TCG was defined in 1991 by the International Astronomical Union. [2] Unlike former astronomical time scales, TCG is defined in the context of the general theory of relativity. The relationships between TCG and other relativistic time scales are defined with fully general relativistic metrics.

Because the reference frame for TCG is not rotating with the surface of the Earth and not in the gravitational potential of the Earth, TCG ticks faster than clocks on the surface of the Earth by a factor of about 7.0 × 10−10 (about 22 milliseconds per year). Consequently, the values of physical constants to be used with calculations using TCG differ from the traditional values of physical constants. (The traditional values were in a sense wrong, incorporating corrections for the difference in time scales.) Adapting the large body of existing software to change from TDB (Barycentric Dynamical Time) to TCG is a formidable task, and as of 2002 many calculations continue to use TDB in some form.

Time coordinates on the TCG scale are conventionally specified using traditional means of specifying days, carried over from non-uniform time standards based on the rotation of the Earth. Specifically, both Julian Dates and the Gregorian calendar are used. For continuity with its predecessor Ephemeris Time, TCG was set to match ET at around Julian Date 2443144.5 (1977-01-01T00Z). More precisely, it was defined that TCG instant 1977-01-01T00:00:32.184 exactly corresponds to TAI instant 1977-01-01T00:00:00.000 exactly. This is also the instant at which TAI introduced corrections for gravitational time dilation.

TCG is a Platonic time scale: a theoretical ideal, not dependent on a particular realisation.
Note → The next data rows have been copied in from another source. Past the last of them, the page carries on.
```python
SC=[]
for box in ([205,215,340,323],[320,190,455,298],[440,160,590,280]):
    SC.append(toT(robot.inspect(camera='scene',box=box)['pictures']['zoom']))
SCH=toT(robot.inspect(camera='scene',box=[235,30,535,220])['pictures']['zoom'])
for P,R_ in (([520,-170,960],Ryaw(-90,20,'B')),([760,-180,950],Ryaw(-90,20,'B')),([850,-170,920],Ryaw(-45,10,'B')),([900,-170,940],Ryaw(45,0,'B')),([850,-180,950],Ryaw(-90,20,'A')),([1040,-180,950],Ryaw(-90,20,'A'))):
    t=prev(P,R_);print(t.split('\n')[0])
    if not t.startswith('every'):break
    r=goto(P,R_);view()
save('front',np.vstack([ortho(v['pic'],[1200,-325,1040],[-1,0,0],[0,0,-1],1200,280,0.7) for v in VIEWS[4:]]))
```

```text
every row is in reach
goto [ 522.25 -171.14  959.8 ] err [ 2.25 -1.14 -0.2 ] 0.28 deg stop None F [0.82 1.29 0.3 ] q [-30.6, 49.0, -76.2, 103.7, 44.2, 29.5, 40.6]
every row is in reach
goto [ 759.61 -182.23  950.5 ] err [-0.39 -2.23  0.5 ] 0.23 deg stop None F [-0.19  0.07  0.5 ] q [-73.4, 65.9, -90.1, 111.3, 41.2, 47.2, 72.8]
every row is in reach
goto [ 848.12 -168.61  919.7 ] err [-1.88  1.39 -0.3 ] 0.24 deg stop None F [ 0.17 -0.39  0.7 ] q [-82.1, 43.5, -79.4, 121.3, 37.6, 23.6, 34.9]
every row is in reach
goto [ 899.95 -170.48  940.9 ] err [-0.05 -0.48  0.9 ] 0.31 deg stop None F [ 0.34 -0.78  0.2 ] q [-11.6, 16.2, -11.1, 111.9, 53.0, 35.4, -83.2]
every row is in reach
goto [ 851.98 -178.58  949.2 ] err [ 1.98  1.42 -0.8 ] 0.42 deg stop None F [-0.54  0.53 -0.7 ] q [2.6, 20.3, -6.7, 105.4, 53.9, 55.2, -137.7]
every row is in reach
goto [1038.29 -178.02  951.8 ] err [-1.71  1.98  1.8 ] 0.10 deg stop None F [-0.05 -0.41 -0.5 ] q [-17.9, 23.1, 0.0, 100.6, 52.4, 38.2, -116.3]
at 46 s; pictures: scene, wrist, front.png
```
For practical purposes, TCG must be realised by actual clocks in the Earth system. Because of the linear relationship between Terrestrial Time (TT) and TCG, the same clocks that realise TT also serve for TCG. See the article on TT for details of the relationship and how TT is realised.
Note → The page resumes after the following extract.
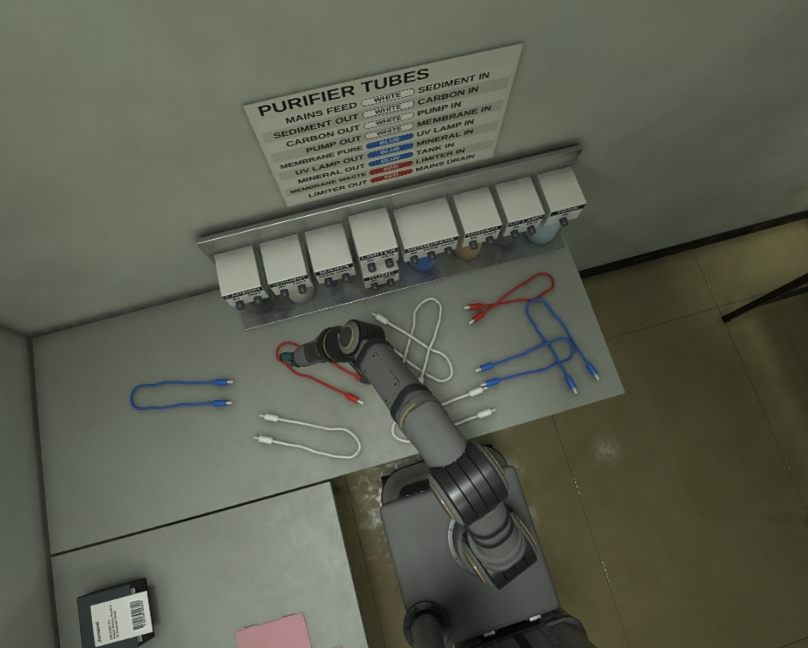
Barycentric Coordinate Time (TCB) is the analog of TCG, used for calculations relating to the Solar System beyond Earth orbit. TCG is defined by a different reference frame from TCB, such that they are not linearly related. Over the long term, TCG ticks more slowly than TCB by about 1.6 × 10−8 (about 0.5 seconds per year). In addition there are periodic variations, as Earth moves within the Solar System. When the Earth is at perihelion in January, TCG ticks even more slowly than it does on average, due to gravitational time dilation from being deeper in the Sun's gravity well and also velocity time dilation from moving faster relative to the Sun. At aphelion in July the opposite holds, with TCG ticking faster than it does on average.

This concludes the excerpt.